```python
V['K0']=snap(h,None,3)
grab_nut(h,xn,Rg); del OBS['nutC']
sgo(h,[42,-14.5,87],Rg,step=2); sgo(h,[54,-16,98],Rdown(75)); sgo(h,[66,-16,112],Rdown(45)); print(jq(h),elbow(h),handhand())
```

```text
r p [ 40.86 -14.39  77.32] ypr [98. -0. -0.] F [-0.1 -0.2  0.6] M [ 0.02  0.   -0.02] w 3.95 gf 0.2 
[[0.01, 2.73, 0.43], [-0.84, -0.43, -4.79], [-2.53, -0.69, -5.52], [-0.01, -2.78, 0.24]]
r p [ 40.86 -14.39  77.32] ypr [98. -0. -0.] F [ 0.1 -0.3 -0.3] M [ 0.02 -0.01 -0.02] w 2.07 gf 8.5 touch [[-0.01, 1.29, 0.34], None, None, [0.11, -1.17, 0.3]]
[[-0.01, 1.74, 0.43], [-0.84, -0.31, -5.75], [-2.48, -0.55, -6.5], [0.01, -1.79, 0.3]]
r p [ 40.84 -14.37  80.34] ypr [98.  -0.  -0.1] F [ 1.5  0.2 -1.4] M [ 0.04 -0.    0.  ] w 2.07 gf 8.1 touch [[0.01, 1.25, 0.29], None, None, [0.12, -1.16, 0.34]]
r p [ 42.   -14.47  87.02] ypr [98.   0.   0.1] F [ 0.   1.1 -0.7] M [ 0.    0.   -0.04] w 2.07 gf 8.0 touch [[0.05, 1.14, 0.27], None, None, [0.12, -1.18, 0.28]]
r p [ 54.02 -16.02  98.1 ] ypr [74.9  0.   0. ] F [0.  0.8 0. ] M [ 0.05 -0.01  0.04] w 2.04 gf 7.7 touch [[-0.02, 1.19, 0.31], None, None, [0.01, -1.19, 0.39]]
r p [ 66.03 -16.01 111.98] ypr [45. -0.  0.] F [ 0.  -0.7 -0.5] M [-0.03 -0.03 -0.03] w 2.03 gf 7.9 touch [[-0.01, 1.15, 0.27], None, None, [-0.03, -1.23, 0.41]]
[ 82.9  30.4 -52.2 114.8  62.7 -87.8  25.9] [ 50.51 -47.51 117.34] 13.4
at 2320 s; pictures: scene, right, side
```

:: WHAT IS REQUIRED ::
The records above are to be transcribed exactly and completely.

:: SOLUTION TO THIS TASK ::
```python
V['K0']=snap(h,None,3)
grab_nut(h,xn,Rg); del OBS['nutC']
sgo(h,[42,-14.5,87],Rg,step=2); sgo(h,[54,-16,98],Rdown(75)); sgo(h,[66,-16,112],Rdown(45)); print(jq(h),elbow(h),handhand())
```

```text
r p [ 40.86 -14.39  77.32] ypr [98. -0. -0.] F [-0.1 -0.2  0.6] M [ 0.02  0.   -0.02] w 3.95 gf 0.2 
[[0.01, 2.73, 0.43], [-0.84, -0.43, -4.79], [-2.53, -0.69, -5.52], [-0.01, -2.78, 0.24]]
r p [ 40.86 -14.39  77.32] ypr [98. -0. -0.] F [ 0.1 -0.3 -0.3] M [ 0.02 -0.01 -0.02] w 2.07 gf 8.5 touch [[-0.01, 1.29, 0.34], None, None, [0.11, -1.17, 0.3]]
[[-0.01, 1.74, 0.43], [-0.84, -0.31, -5.75], [-2.48, -0.55, -6.5], [0.01, -1.79, 0.3]]
r p [ 40.84 -14.37  80.34] ypr [98.  -0.  -0.1] F [ 1.5  0.2 -1.4] M [ 0.04 -0.    0.  ] w 2.07 gf 8.1 touch [[0.01, 1.25, 0.29], None, None, [0.12, -1.16, 0.34]]
r p [ 42.   -14.47  87.02] ypr [98.   0.   0.1] F [ 0.   1.1 -0.7] M [ 0.    0.   -0.04] w 2.07 gf 8.0 touch [[0.05, 1.14, 0.27], None, None, [0.12, -1.18, 0.28]]
r p [ 54.02 -16.02  98.1 ] ypr [74.9  0.   0. ] F [0.  0.8 0. ] M [ 0.05 -0.01  0.04] w 2.04 gf 7.7 touch [[-0.02, 1.19, 0.31], None, None, [0.01, -1.19, 0.39]]
r p [ 66.03 -16.01 111.98] ypr [45. -0.  0.] F [ 0.  -0.7 -0.5] M [-0.03 -0.03 -0.03] w 2.03 gf 7.9 touch [[-0.01, 1.15, 0.27], None, None, [-0.03, -1.23, 0.41]]
[ 82.9  30.4 -52.2 114.8  62.7 -87.8  25.9] [ 50.51 -47.51 117.34] 13.4
at 2320 s; pictures: scene, right, side
```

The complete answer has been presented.